RED is the file-stamped status of Frank Moses (Willis), an over-the-hill former CIA agent who once ‘toppled governments’ but is now retired living in drab suburbia, bored but for the flirty phone calls he shares with Sarah (Mary-Louise Parker), the sweet clerk who mails him his pension checks. One night he finds himself the target of a SWAT team-clad gang of assassins, and after dispatching them Willis-style, he finds Sarah, convinced that whoever is after him might target her next, and teams up with a group of his fellow retirees. These include Joe (Freeman), Marvin (Malkovich) and Victoria (Mirren), all pursued by determined CIA super-agent William Cooper (Karl Urban). They collectively decide to do what it takes to maintain their survival and find out why they are being targeted.

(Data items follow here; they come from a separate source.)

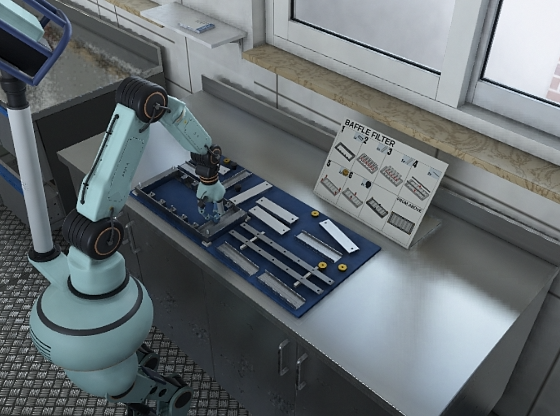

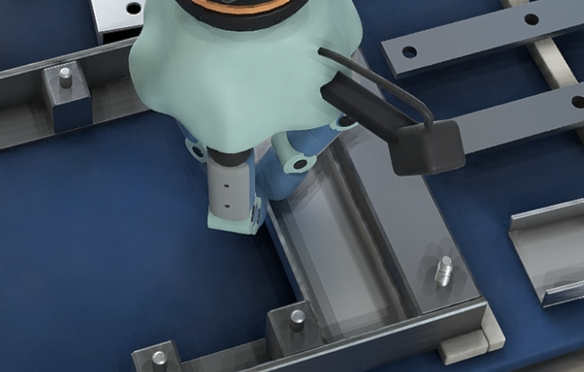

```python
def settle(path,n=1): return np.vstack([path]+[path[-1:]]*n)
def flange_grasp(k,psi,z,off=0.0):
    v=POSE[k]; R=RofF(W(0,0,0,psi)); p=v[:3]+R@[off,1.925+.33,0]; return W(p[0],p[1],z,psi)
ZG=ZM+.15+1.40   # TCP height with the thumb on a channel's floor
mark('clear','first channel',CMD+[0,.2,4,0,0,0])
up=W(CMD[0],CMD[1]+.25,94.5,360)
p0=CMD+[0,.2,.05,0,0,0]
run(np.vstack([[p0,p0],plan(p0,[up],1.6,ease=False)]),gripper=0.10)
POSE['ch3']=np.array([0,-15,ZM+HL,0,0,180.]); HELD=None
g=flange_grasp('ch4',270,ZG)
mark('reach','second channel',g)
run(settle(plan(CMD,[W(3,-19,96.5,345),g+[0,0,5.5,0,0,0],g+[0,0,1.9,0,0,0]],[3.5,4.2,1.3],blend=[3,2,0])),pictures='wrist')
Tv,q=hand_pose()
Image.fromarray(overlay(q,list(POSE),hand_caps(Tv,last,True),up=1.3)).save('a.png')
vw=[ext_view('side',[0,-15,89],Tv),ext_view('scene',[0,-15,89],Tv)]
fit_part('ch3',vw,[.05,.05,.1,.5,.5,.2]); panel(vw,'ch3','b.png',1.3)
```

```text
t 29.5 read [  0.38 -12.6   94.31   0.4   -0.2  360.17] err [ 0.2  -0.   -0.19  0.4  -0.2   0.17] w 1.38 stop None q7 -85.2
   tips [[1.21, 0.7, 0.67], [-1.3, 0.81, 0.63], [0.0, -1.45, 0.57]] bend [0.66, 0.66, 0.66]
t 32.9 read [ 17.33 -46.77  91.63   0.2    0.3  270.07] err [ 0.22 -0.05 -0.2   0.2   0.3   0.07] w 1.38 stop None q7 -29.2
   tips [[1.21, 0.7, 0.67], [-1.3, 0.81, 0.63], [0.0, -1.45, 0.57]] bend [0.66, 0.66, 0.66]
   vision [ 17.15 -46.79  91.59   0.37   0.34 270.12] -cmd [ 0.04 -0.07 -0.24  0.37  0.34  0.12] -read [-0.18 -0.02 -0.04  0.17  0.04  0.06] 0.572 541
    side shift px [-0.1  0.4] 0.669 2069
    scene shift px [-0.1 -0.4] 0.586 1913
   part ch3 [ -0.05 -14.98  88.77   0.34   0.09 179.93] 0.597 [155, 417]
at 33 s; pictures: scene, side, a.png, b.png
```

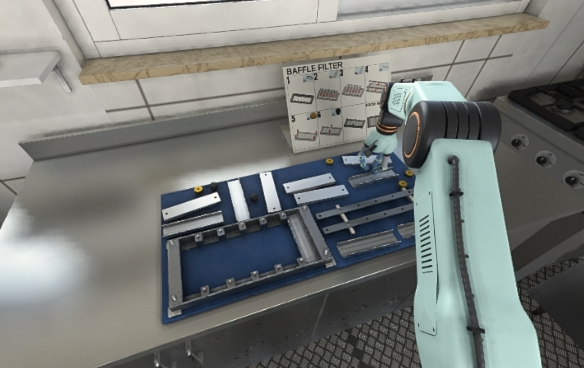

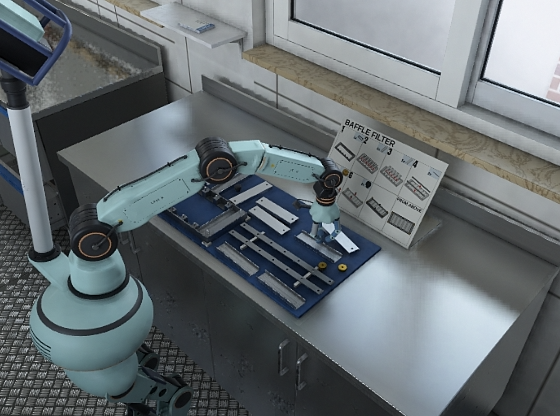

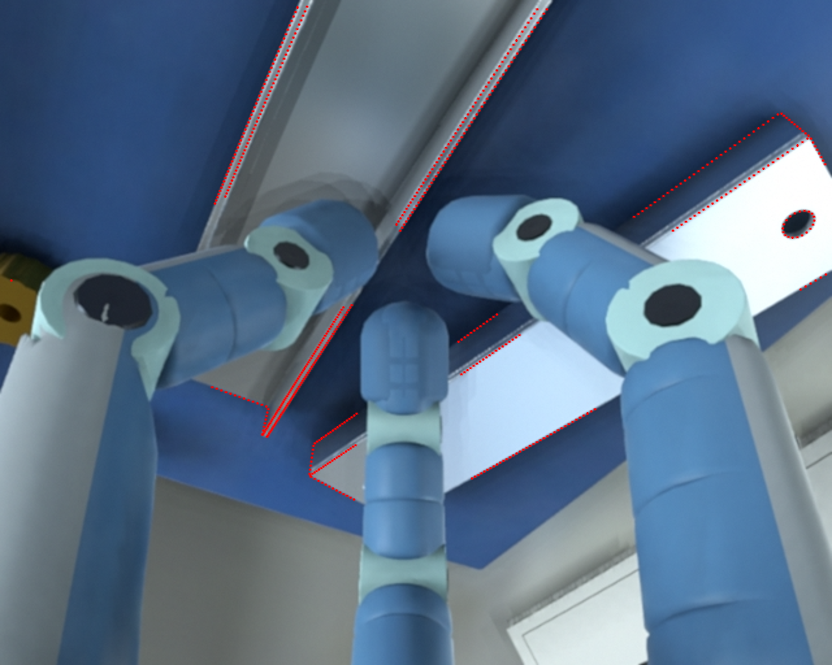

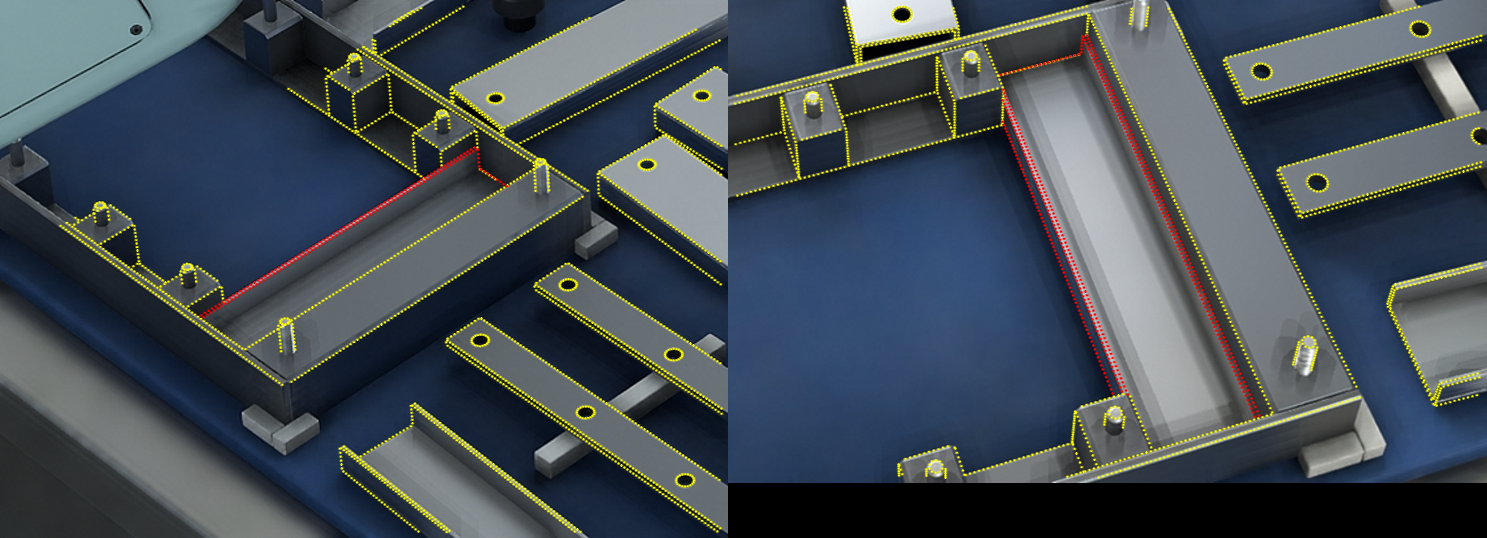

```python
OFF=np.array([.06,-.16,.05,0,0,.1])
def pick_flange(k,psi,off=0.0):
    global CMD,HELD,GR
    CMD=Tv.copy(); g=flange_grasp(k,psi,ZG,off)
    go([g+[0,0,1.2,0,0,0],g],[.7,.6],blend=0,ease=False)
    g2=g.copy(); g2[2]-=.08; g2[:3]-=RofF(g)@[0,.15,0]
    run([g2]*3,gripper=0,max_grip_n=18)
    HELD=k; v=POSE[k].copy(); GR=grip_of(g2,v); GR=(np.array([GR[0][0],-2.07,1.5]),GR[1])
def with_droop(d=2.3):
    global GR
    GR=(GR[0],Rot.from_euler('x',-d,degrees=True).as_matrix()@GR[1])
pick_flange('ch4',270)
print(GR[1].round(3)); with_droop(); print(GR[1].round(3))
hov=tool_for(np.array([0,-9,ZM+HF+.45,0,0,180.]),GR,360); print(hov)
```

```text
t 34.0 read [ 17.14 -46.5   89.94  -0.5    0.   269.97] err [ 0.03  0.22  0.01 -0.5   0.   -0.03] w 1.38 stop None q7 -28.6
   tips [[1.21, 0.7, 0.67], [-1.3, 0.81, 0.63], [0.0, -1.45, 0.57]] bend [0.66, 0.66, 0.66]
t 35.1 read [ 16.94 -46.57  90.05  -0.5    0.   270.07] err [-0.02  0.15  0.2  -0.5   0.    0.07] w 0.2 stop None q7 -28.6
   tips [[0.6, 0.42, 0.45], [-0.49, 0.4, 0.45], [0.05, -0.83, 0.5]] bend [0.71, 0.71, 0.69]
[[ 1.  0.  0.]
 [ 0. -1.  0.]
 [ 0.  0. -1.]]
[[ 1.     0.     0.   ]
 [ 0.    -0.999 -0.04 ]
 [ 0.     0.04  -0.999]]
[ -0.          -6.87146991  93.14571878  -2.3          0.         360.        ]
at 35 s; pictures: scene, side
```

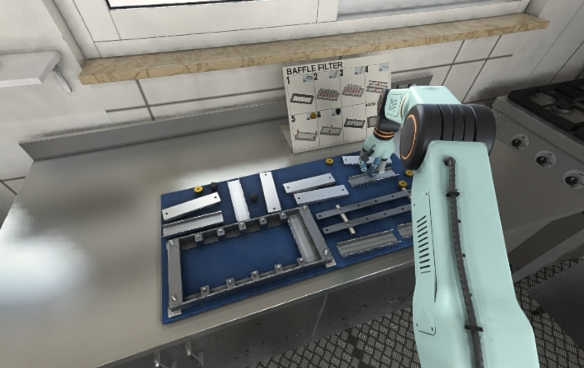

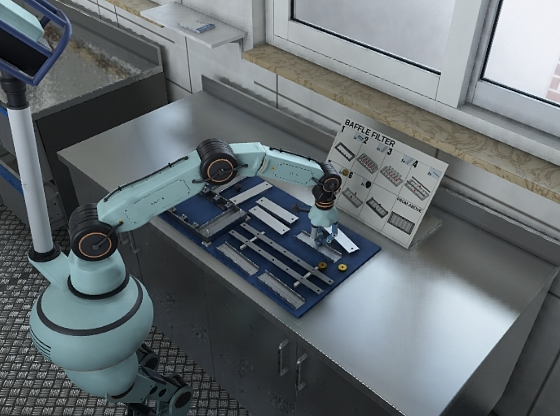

RED is as loud and violent as you’d expect from a movie about a shaggy gang of semi-automatic-toting geriatrics, but it’s mostly played for laughs with the sort of tongue-in-cheek dialog that Willis especially, excels at. The thin plot moves predictably from point A to point B and there’s zero tension, but writers Jon and Erich Hoeber (adapting Cully Hamner’s and Warren Ellis’s limited DC comic book of the same name) work hard delivering wisecracks and zingers that ably bridge the many wild action sequences. What makes RED work is the smart cast. Wills hasn’t been this loose since the last DIE HARD and there’s a tough, nicely choreographed fistfight between him and Karl Urban that’s a real corker. Mary-Louise Parker, all innocence and reaction, provides much of the comedy and she and Willis make a most appealing couple. Malkovich, whether charging the police screaming like a maniac while strapped with bombs or playing cat-and-mouse with a frumpy but dangerous housewife, gets the biggest laughs and there’s something sexy about watching 65 year old high-brow goddess Helen Mirren locked and loaded mounting a machine gun turret and blasting away (the only actor who seems a bit underused is Morgan Freeman). I don’t see any Oscars in its future, but for a fun night at the movies, RED delivers.